Angesichts der versammelten Vertreter aus allen Diözesen der neuen Bundesländer regte Wanke an, wieder einmal eine gemeinsame Veranstaltung aller katholischen Christen der Re-gion wie zum Beispiel eine große Wallfahrt durchzuführen
Der Dresdner Bischof Joachim Reinelt warnte an gleicher Stelle vor "Verzerrungen", die es nicht nur im kollektivistischen System der DDR, sondern auch im heutigen Individualismus gebe. Früher habe der einzelne Christ in der Kirche kaum etwas zu sagen gehabt. Dies sei nicht gut gewesen. Heute sei es zunehmend umgekehrt: "Der einzelne bestimmt den Weg aller Dinge. Die Kirche hat nichts mehr zu sagen." Auch da stimme etwas nicht, so der Bischof. Nach Auffassung des Pädagogischen Leiters des Bischof-Benno-Bildungshauses der Diözese Dresden-Meißen in Schmochtitz, Dr. Peter-Paul Straube, haben die Menschen heute vielfach das Bedürfnis, "sich zu entlasten". "Sie möchten sich aussprechen können." Wenn ihnen dies gewährt werde - und hier seien kirchlicherseits niederschwellige offene Angebote für jeden Interessierten gefordert - sei es auch möglich, mit ihnen über gemeinsame Werte und Ziele nachzudenken. Dr. Straube regte in diesem Zusammenhang beispielsweise Jugendgruppen an, Tage der offenen Tür für junge Leute in ihrem Dorf oder ihrer Stadt anzubieten. Hinsichtlich einer solchen Offenheit und Gesprächsbereitschaft sei dringend ein "innerkirchlicher Bewußtseinswandel nötig"

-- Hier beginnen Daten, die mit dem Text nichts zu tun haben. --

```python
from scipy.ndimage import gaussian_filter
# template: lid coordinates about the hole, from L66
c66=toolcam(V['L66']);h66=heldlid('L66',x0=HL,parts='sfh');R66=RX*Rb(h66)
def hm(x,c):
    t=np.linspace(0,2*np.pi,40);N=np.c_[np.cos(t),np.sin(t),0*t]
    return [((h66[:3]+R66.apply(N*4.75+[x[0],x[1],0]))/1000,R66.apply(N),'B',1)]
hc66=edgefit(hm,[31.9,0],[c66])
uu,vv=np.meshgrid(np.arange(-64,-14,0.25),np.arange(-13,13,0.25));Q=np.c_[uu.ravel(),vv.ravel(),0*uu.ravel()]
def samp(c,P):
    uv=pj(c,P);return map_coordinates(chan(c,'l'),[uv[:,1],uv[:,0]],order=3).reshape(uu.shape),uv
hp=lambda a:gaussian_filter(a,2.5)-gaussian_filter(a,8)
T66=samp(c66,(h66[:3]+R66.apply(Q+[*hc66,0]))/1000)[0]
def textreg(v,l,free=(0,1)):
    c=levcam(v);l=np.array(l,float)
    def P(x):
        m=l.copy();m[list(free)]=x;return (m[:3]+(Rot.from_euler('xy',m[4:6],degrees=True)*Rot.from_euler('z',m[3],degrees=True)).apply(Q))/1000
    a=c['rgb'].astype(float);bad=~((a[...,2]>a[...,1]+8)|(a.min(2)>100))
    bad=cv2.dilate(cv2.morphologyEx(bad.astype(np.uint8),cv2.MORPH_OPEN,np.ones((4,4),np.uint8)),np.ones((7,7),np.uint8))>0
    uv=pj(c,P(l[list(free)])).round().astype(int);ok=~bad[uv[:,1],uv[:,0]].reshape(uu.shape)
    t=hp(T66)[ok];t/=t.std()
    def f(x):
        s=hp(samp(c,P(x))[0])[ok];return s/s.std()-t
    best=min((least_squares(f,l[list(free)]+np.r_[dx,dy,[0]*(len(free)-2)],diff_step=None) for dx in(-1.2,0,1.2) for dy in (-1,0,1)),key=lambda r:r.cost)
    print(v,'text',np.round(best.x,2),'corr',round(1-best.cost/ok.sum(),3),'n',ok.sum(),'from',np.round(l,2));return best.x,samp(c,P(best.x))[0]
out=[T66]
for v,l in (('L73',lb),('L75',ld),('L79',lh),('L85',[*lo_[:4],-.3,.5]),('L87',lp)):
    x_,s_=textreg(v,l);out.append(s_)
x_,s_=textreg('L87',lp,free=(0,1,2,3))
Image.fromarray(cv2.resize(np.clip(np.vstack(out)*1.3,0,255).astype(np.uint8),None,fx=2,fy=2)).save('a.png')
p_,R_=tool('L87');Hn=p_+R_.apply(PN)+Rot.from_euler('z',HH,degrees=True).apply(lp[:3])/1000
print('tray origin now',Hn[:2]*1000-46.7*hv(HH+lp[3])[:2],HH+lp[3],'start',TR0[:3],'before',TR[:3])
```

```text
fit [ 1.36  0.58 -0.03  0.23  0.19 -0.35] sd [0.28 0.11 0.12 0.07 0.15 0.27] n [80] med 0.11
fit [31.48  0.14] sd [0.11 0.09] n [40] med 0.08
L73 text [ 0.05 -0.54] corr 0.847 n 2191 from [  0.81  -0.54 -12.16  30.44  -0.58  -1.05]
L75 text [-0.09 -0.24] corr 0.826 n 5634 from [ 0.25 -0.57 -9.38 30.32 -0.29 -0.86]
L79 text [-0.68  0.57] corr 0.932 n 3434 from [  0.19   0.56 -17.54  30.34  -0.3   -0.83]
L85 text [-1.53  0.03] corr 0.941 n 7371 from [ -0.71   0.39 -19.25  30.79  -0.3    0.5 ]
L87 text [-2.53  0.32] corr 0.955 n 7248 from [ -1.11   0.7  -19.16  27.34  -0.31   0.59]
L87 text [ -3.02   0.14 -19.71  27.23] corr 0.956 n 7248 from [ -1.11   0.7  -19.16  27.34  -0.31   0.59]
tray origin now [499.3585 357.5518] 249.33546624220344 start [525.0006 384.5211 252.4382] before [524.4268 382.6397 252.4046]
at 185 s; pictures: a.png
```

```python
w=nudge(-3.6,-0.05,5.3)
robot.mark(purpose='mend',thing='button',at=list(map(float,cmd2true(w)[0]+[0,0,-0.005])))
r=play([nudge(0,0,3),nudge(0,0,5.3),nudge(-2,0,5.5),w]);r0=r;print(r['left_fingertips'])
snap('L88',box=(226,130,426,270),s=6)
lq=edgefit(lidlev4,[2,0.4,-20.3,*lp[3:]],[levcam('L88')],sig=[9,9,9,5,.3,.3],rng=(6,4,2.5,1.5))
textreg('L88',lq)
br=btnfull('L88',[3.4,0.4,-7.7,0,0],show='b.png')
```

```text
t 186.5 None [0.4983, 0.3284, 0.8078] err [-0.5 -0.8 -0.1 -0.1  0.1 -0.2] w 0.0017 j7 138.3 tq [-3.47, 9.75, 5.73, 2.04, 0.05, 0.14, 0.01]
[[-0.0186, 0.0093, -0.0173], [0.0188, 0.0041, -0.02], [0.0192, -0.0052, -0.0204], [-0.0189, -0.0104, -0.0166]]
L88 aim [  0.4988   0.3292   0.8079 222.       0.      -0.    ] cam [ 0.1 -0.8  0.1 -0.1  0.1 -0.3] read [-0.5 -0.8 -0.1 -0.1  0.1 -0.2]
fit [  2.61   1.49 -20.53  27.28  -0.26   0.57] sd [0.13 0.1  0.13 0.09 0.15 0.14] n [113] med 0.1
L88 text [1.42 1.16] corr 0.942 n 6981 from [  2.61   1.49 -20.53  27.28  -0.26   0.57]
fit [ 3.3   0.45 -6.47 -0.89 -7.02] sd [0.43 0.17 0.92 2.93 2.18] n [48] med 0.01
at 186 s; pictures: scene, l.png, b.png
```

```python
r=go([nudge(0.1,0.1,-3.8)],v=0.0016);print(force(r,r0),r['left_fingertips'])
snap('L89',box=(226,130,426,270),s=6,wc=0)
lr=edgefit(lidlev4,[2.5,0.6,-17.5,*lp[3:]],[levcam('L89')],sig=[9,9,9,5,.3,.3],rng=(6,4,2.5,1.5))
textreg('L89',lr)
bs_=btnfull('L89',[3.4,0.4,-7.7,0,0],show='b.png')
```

Einen anderen Anknüpfungspunkt, mit Nichtchristen wenigstens zu einem minimalen Wertekonsens zu gelangen, sieht der Erfurter emeritierte Philosoph, Professor Dr. Konrad Feiereis, in der im Grunde bis heute christlich geprägten Kultur Europas. Sie könne eine Brücke bieten, mit Menschen unterschiedlichster weltanschaulicher Orientierung über dringend notwendige gemeinsame Werte ins Gespräch zu kommen. Der Magdeburger Ordinariatsrat und bisherige Seelsorgeamtsleiter, Dr. Gerhard Nachtwei, betonte, die Menschen würden der Kirche nicht entgegenlaufen, "wenn wir auf Mitgliederwerbung sind". Stattdessen gelte es, allen Mitmenschen in bescheidener, aber klarer Weise nahe zu bringen: "Bei der Botschaft des Evangeliums geht es um Dein Leben, unser Leben, unser aller Heil.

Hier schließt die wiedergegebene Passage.